Sua voz aumentou no grito sobre Tanuki que ficamos calados olhando espantados para ele onde testemunhamos seus olhos abertos de ira, vendo melhor seus olhos castanhos. Depois desse susto, ele relaxou os ombros e fechou os olhos num longo suspiro.
– Perdão. Há pouco tempo que não sinto sua presença na vila nem de seu irmão Susanoo-sama. Nossa vila tem sido uma amargura: aldeões assustados, poucas festividades, templos raramente cheios...
Tanuki e eu trocamos olhares sem dizer um “a”. Essa história está estranha. Tanuki me disse nada sobre a deusa e agora Kegawa diz sentir ausência dela. Nem sabia que ela passeava pela vila ou se fazia presente pela energia.
– O que está acontecendo, Kegawa-sama? – Tanuki perguntou. – Por que tanta amargura?
– Ninguém sabe, mas temo que um espírito forte esteja sobrepondo.
O clima ficou frio e sombrio com um assunto desse. Acho que nenhuma pergunta sobre a vila pode ser respondida de imediato, mas é curioso saber por que todos estão quietos ao relatar da ausência da sua deusa. Tudo está estranho não só para o meu lado, parece.
Depois da tarde conversa no dojô do Kegawa e do delicioso chá azedado pelo assunto dos Yokais e da ausência da Amaterasu, nome da deusa deles, eu preferi voltar ao apartamento e descansar. A vila melhor eu conhecer só no final de semana e com a mente em paz, o que é um teste.
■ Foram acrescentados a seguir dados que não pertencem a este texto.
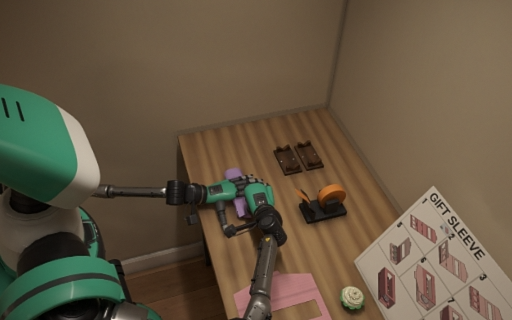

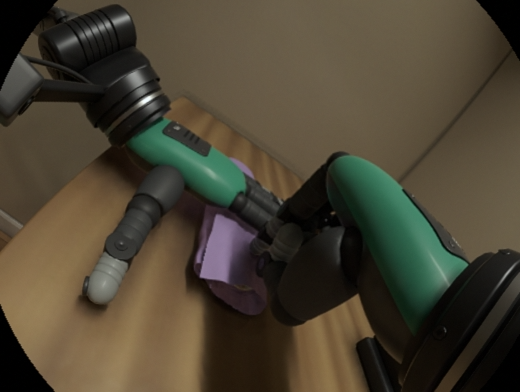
São vinte e uma e doze e estou fazendo ioga para acalmar o espírito e esquecer um pouco dos problemas e do árduo dia. Tanuki está bebendo chá e me assistindo em silêncio com o vaso de porcelana ao lado. Ao menos, ele sabe que estou em exercício e ele respeita meu tempo, o que é belo de sua parte. O barulho só vem de fora, mas é mínimo. O parque está com algumas pessoas conversando.
Terminado. Deito no colchonete que trouxe de casa, inalando pelo nariz e exalando pela boca, descansando o corpo esticado no chão e alinhando a coluna. Tudo deveria ser esquecido em cinzas e concentrando na mente vazia...
Eu tento ter uma mente vazia, mas tudo hoje me deixou ansioso. Depois da longa respirada, levanto a coluna e sento cruzando as pernas com a cabeça erguida para frente.
– Parece perturbado, Mestre – Tanuki é um especialista de linguagem corporal ou apenas se importa comigo.
– Não compreendo. Toda essa conversa foi... estranha. Por que eu teria uma linhagem sanguínea de um poderoso Yokai e por que a vila está quieta?
Para essa pergunta, Tanuki não encontrou palavras. Olhei para ele neutralmente e ele reagiu da mesma forma. Olhei para frente e tentei esquecer dessa história respirando de olhos fechados. Minha cabeça está erguida como deve estar e meus olhos imaginam o escuro e a tranquilidade enquanto penso na deusa deles e na situação que a vila passa.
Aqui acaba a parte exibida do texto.